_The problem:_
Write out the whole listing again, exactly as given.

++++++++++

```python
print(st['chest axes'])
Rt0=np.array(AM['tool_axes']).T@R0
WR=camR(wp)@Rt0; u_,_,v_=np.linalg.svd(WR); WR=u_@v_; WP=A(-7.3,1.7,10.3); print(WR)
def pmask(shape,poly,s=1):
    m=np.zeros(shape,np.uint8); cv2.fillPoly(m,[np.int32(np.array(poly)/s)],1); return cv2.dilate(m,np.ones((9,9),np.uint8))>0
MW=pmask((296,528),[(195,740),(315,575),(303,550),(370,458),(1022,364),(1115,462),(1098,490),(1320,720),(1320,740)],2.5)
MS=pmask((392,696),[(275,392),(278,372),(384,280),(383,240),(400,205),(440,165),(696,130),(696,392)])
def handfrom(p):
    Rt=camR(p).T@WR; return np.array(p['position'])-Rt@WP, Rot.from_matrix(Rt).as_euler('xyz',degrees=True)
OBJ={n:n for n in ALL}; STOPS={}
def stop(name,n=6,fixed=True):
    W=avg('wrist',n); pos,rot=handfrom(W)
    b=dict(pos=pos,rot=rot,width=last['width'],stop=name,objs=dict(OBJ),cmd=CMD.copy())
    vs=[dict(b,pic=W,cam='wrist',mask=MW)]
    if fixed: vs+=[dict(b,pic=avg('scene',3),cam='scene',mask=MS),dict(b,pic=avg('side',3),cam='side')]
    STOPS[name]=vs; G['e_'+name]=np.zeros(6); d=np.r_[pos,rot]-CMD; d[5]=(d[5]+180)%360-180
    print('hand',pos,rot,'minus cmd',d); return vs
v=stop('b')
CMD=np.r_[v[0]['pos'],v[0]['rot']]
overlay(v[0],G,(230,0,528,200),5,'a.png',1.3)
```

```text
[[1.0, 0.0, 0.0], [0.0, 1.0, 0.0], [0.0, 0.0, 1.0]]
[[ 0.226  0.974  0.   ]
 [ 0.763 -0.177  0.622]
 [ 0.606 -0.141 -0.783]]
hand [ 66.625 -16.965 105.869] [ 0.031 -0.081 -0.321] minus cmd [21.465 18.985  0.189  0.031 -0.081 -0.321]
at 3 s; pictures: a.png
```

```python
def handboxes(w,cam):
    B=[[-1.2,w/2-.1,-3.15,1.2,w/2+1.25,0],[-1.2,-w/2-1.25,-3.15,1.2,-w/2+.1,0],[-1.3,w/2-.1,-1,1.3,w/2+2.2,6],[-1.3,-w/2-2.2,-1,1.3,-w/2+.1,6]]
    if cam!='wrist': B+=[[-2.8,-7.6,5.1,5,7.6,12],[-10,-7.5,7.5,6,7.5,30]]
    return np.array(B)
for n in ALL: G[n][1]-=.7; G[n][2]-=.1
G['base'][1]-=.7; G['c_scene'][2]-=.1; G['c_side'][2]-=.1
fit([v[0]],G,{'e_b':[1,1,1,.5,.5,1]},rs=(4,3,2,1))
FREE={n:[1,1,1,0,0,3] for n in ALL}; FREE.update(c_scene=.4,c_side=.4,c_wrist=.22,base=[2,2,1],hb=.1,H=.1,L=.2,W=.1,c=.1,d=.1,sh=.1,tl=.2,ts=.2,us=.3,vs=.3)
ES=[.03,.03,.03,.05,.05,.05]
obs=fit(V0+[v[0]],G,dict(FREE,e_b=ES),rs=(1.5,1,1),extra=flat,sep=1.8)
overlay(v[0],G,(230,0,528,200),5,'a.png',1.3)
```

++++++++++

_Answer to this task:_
```python
print(st['chest axes'])
Rt0=np.array(AM['tool_axes']).T@R0
WR=camR(wp)@Rt0; u_,_,v_=np.linalg.svd(WR); WR=u_@v_; WP=A(-7.3,1.7,10.3); print(WR)
def pmask(shape,poly,s=1):
    m=np.zeros(shape,np.uint8); cv2.fillPoly(m,[np.int32(np.array(poly)/s)],1); return cv2.dilate(m,np.ones((9,9),np.uint8))>0
MW=pmask((296,528),[(195,740),(315,575),(303,550),(370,458),(1022,364),(1115,462),(1098,490),(1320,720),(1320,740)],2.5)
MS=pmask((392,696),[(275,392),(278,372),(384,280),(383,240),(400,205),(440,165),(696,130),(696,392)])
def handfrom(p):
    Rt=camR(p).T@WR; return np.array(p['position'])-Rt@WP, Rot.from_matrix(Rt).as_euler('xyz',degrees=True)
OBJ={n:n for n in ALL}; STOPS={}
def stop(name,n=6,fixed=True):
    W=avg('wrist',n); pos,rot=handfrom(W)
    b=dict(pos=pos,rot=rot,width=last['width'],stop=name,objs=dict(OBJ),cmd=CMD.copy())
    vs=[dict(b,pic=W,cam='wrist',mask=MW)]
    if fixed: vs+=[dict(b,pic=avg('scene',3),cam='scene',mask=MS),dict(b,pic=avg('side',3),cam='side')]
    STOPS[name]=vs; G['e_'+name]=np.zeros(6); d=np.r_[pos,rot]-CMD; d[5]=(d[5]+180)%360-180
    print('hand',pos,rot,'minus cmd',d); return vs
v=stop('b')
CMD=np.r_[v[0]['pos'],v[0]['rot']]
overlay(v[0],G,(230,0,528,200),5,'a.png',1.3)
```

```text
[[1.0, 0.0, 0.0], [0.0, 1.0, 0.0], [0.0, 0.0, 1.0]]
[[ 0.226  0.974  0.   ]
 [ 0.763 -0.177  0.622]
 [ 0.606 -0.141 -0.783]]
hand [ 66.625 -16.965 105.869] [ 0.031 -0.081 -0.321] minus cmd [21.465 18.985  0.189  0.031 -0.081 -0.321]
at 3 s; pictures: a.png
```

```python
def handboxes(w,cam):
    B=[[-1.2,w/2-.1,-3.15,1.2,w/2+1.25,0],[-1.2,-w/2-1.25,-3.15,1.2,-w/2+.1,0],[-1.3,w/2-.1,-1,1.3,w/2+2.2,6],[-1.3,-w/2-2.2,-1,1.3,-w/2+.1,6]]
    if cam!='wrist': B+=[[-2.8,-7.6,5.1,5,7.6,12],[-10,-7.5,7.5,6,7.5,30]]
    return np.array(B)
for n in ALL: G[n][1]-=.7; G[n][2]-=.1
G['base'][1]-=.7; G['c_scene'][2]-=.1; G['c_side'][2]-=.1
fit([v[0]],G,{'e_b':[1,1,1,.5,.5,1]},rs=(4,3,2,1))
FREE={n:[1,1,1,0,0,3] for n in ALL}; FREE.update(c_scene=.4,c_side=.4,c_wrist=.22,base=[2,2,1],hb=.1,H=.1,L=.2,W=.1,c=.1,d=.1,sh=.1,tl=.2,ts=.2,us=.3,vs=.3)
ES=[.03,.03,.03,.05,.05,.05]
obs=fit(V0+[v[0]],G,dict(FREE,e_b=ES),rs=(1.5,1,1),extra=flat,sep=1.8)
overlay(v[0],G,(230,0,528,200),5,'a.png',1.3)
```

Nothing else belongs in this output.